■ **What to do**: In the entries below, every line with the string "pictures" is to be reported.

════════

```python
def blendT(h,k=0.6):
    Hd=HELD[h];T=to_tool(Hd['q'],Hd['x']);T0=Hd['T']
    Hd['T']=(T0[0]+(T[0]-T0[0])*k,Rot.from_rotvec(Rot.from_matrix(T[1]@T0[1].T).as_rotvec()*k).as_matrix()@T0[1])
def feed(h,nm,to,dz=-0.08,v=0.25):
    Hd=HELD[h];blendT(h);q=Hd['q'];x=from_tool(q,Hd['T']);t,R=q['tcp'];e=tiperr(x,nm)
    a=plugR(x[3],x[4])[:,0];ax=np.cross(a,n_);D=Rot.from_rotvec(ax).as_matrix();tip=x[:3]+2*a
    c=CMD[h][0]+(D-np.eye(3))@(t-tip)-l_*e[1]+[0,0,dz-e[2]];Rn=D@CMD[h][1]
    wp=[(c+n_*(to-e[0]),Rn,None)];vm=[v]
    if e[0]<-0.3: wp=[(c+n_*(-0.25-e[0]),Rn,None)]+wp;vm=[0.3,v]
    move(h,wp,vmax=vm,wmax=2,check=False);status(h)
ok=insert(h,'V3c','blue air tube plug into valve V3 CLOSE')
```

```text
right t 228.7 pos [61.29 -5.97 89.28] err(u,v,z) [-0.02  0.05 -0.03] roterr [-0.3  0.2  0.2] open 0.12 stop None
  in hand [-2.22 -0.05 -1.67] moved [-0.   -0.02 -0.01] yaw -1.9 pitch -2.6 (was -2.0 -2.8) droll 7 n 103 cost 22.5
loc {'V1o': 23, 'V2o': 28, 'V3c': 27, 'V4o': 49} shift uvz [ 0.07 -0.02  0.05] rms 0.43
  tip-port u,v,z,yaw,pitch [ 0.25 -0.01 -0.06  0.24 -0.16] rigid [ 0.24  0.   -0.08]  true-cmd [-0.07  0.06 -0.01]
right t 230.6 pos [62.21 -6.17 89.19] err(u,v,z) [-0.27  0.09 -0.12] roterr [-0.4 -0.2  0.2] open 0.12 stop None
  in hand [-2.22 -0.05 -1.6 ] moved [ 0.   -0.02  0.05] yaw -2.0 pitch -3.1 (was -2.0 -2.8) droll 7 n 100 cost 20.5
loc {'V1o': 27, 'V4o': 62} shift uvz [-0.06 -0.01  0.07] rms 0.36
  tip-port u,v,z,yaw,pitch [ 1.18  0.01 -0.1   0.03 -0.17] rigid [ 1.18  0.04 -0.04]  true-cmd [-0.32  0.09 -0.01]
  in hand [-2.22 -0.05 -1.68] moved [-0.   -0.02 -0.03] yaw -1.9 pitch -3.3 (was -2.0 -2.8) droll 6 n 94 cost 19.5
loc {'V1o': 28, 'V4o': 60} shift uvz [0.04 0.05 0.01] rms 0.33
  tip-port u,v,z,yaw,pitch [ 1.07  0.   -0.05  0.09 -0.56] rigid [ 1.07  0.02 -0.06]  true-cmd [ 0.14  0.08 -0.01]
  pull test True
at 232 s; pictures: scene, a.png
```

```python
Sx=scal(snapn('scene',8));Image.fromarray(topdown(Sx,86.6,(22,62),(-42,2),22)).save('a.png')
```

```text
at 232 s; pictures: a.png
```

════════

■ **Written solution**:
at 232 s; pictures: scene, a.png
at 232 s; pictures: a.png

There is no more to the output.